Tokenizers

character_tokenizer

class deep_qa.data.tokenizers.character_tokenizer.CharacterTokenizer(params: deep_qa.common.params.Params)

Bases: deep_qa.data.tokenizers.tokenizer.Tokenizer

A CharacterTokenizer splits strings into character tokens.

Notes

Note that in the code, we’re still using the “words” namespace, and the “num_sentence_words” padding key, instead of using a different “characters” namespace. This is so that the rest of the code doesn’t have to change as much to just use this different tokenizer. For example, this is an issue when adding start and stop tokens - how is an Instance class supposed to know if it should use the “words” or the “characters” namespace when getting a start token id? If we just always use the “words” namespace for the top-level token namespace, it’s not an issue.

But confusingly, we’ll still use the “characters” embedding key... At least the user-facing parts all use characters; it’s only in writing tokenizer code that you need to be careful about namespaces. TODO(matt): it probably makes sense to change the default namespace to “tokens”, and use that for both the words in WordTokenizer and the characters in CharacterTokenizer, so the naming isn’t so confusing.

embed_input(input_layer: keras.engine.topology.Layer, embed_function: typing.Callable[[keras.engine.topology.Layer, str, str], keras.engine.topology.Layer], text_trainer, embedding_suffix: str = '')

Applies embedding layers to the input_layer. See TextTrainer._embed_input for a more detailed comment on what this method does.

Parameters:

input_layer: Keras ``Input()`` layer

The layer to embed.

embed_function: Callable[[‘Layer’, str, str], ‘Tensor’]

This should be the __get_embedded_input method from your instantiated TextTrainer. This function actually applies an Embedding layer (and maybe also a projection and dropout) to the input layer.

text_trainer: TextTrainer

Simple Tokenizers will just need to use the embed_function that gets passed as a parameter here, but complex Tokenizers might need more than just an embedding function. So that you can get an encoder or other things from the TextTrainer here if you need them, we take this object as a parameter.

embedding_suffix: str, optional (default=””)

A suffix to add to embedding keys that we use, so that, e.g., you could specify several different word embedding matrices, for whatever reason.

get_padding_lengths(sentence_length: int, word_length: int) → typing.Dict[str, int]

When dealing with padding in TextTrainer, TextInstances need to know what to pad and how much. This function takes a potential max sentence length and word length, and returns a lengths dictionary containing keys for the padding that is applicable to this encoding.

get_sentence_shape(sentence_length: int, word_length: int) → typing.Tuple[int]

If we have a text sequence of length sentence_length, what shape would that correspond to with this encoding?
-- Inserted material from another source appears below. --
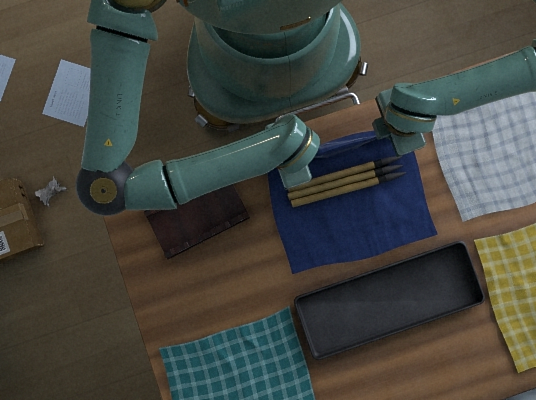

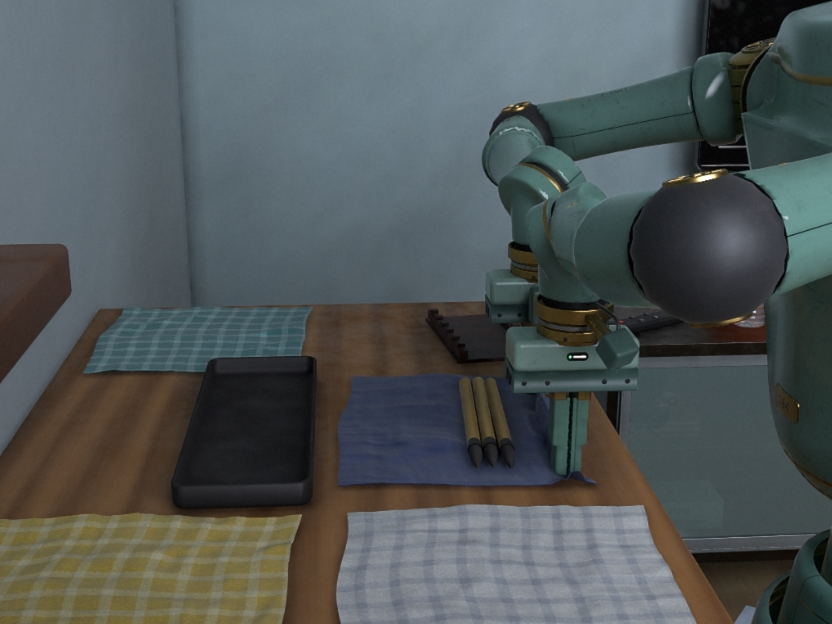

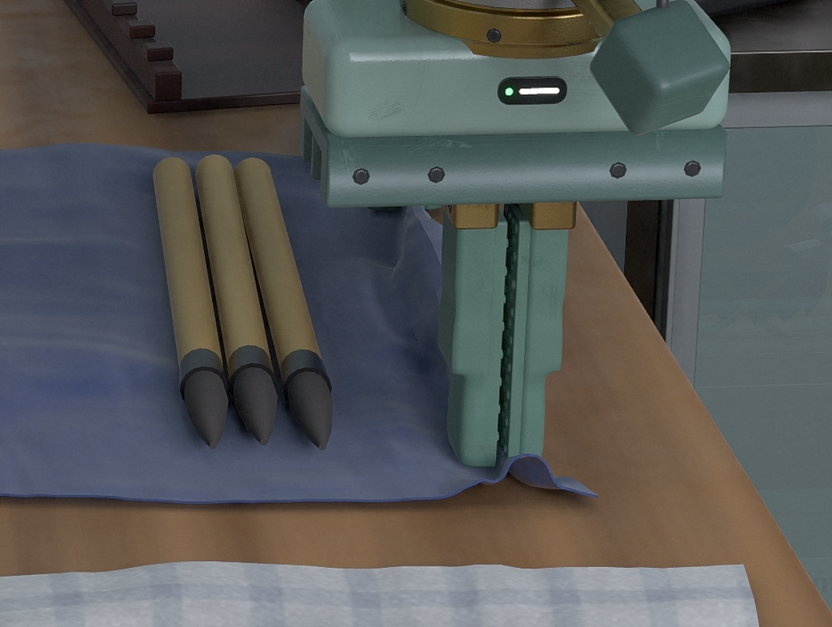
For words or characters only, this would just be (sentence_length,). For an encoding that contains both words and characters, it might be (sentence_length, word_length).

get_words_for_indexer(text: str) → typing.Dict[str, typing.List[str]]
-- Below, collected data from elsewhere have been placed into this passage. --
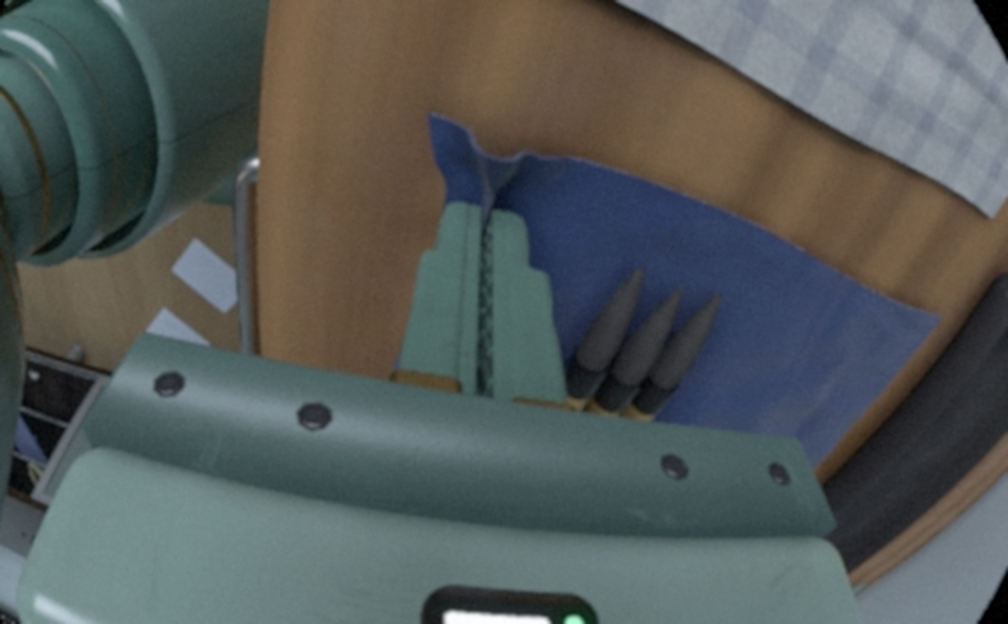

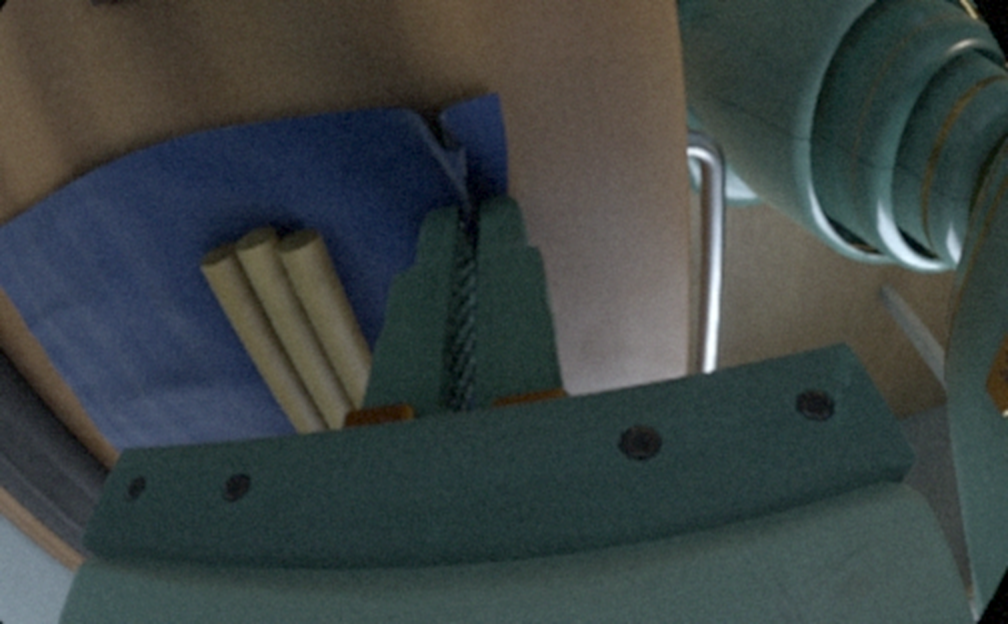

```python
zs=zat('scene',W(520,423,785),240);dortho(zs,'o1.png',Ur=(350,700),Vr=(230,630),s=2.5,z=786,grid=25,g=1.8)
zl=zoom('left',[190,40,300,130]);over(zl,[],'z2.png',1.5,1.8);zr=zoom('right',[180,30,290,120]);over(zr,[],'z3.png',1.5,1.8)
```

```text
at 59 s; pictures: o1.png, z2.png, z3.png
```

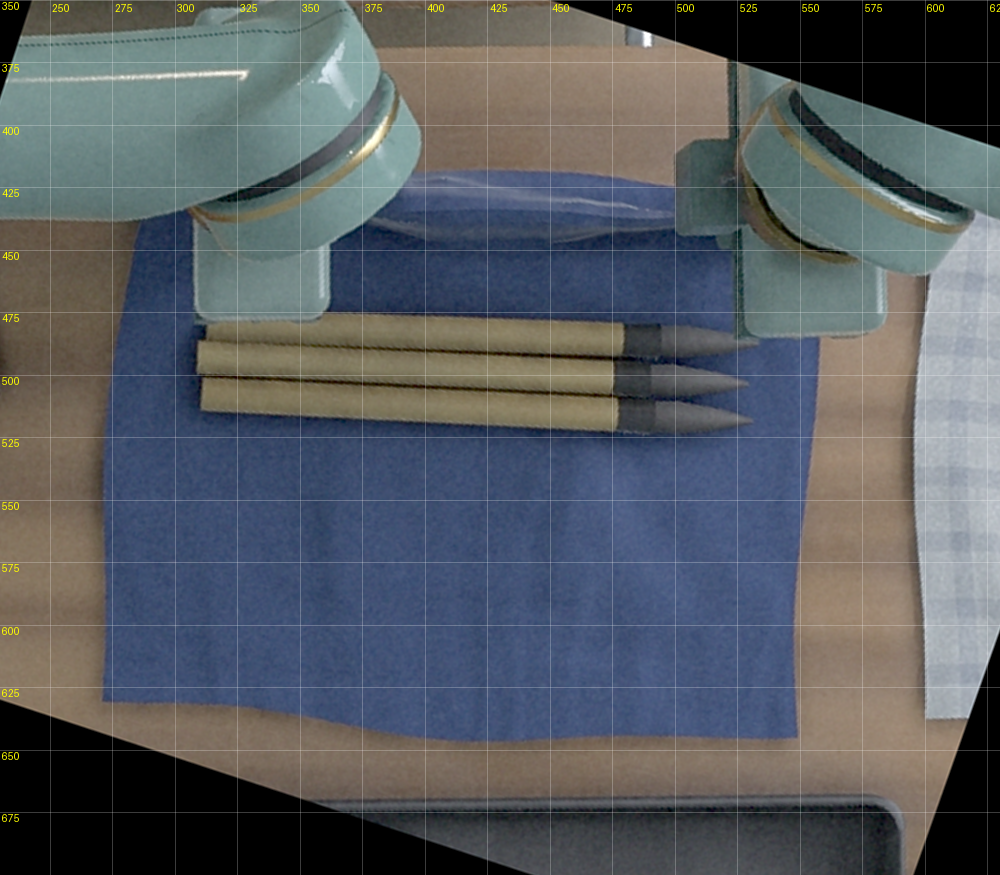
The DataIndexer needs to assign indices to whatever strings we see in the training data (possibly doing some frequency filtering and using an OOV token). This method takes some text and returns whatever the DataIndexer would be asked to index from that text. Note that this returns a dictionary of token lists keyed by namespace. Typically, the key would be either ‘words’ or ‘characters’. An example for indexing the string ‘the’ might be {‘words’: [‘the’], ‘characters’: [‘t’, ‘h’, ‘e’]}, if you are indexing both words and characters.

index_text(text: str, data_indexer: deep_qa.data.data_indexer.DataIndexer) → typing.List

This method actually converts some text into an indexed list. This could be a list of integers (for either word tokens or characters), or it could be a list of arrays (for word tokens combined with characters), or something else.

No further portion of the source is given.